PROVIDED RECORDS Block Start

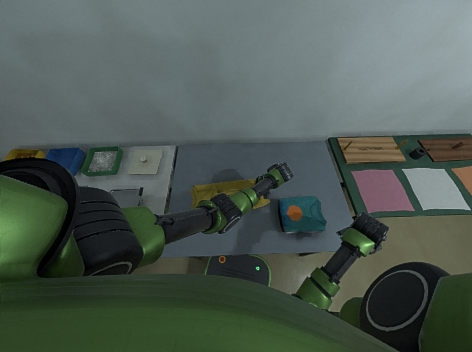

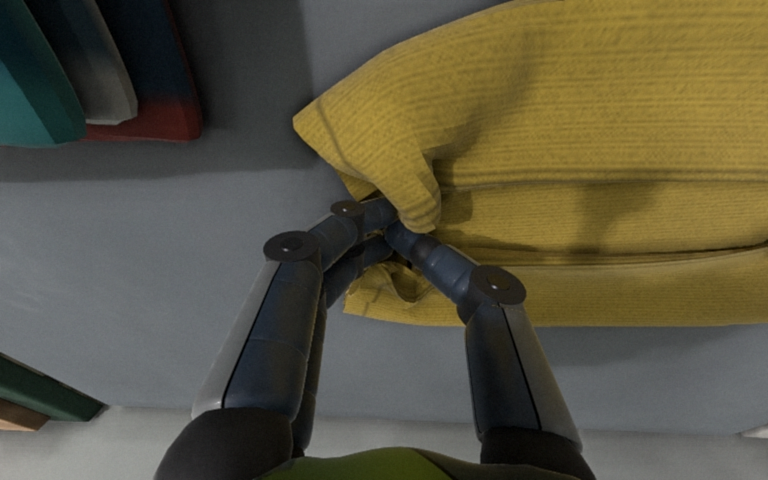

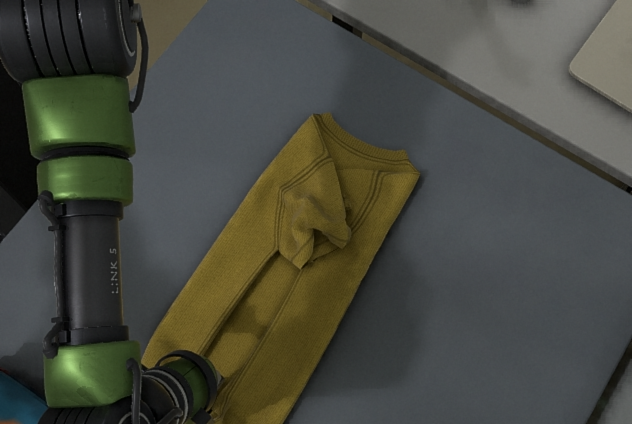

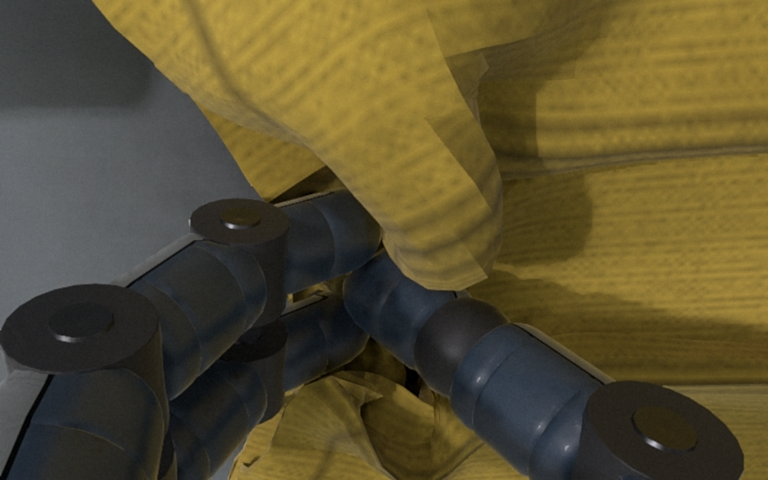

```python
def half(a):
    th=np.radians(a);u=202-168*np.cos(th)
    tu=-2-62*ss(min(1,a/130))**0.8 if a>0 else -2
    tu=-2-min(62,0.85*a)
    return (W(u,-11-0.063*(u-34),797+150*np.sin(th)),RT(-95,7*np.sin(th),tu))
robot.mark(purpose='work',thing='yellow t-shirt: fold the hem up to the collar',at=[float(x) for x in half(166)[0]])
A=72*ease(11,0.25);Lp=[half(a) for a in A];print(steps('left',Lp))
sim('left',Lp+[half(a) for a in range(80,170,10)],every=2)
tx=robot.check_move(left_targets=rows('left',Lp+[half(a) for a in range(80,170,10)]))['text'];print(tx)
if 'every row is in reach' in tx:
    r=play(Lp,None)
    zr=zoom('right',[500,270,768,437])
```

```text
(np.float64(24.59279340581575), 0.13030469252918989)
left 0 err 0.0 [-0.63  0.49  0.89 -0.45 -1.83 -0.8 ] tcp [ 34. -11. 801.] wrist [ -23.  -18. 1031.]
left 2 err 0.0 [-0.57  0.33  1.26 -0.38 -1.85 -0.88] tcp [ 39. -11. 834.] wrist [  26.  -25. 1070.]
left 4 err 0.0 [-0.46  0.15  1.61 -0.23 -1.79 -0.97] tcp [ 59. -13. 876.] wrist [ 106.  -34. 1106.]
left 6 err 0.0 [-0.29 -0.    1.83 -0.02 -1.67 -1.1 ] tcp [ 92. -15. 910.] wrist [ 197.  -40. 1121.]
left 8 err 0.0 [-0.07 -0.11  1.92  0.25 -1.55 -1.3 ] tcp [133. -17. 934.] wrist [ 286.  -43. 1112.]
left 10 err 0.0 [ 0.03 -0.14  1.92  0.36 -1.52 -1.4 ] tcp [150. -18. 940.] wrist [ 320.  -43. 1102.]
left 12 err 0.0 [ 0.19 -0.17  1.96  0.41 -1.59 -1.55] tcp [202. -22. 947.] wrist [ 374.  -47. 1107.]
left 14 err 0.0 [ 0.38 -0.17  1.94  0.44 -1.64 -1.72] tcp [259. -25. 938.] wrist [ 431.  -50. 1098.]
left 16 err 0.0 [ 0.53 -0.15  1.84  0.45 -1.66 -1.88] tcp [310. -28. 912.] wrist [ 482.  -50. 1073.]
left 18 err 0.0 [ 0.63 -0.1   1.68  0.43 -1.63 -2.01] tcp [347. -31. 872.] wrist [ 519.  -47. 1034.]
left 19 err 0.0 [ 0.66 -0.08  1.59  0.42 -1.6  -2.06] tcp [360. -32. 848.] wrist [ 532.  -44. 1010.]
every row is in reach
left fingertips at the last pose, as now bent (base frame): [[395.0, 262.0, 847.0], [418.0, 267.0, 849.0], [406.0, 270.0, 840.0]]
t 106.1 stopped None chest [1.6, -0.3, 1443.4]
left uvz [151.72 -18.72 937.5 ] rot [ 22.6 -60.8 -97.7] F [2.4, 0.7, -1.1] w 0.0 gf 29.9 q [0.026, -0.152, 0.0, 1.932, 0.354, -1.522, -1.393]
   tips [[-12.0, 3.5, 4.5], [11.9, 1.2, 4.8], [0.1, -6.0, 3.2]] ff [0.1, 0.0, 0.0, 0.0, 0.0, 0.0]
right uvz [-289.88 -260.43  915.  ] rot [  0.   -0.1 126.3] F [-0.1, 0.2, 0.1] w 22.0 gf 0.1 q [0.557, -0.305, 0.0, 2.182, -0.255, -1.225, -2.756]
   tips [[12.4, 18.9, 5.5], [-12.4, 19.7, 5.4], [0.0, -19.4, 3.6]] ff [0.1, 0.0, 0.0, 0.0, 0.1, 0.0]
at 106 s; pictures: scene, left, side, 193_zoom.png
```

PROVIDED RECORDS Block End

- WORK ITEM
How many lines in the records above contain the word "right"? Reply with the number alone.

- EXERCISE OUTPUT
2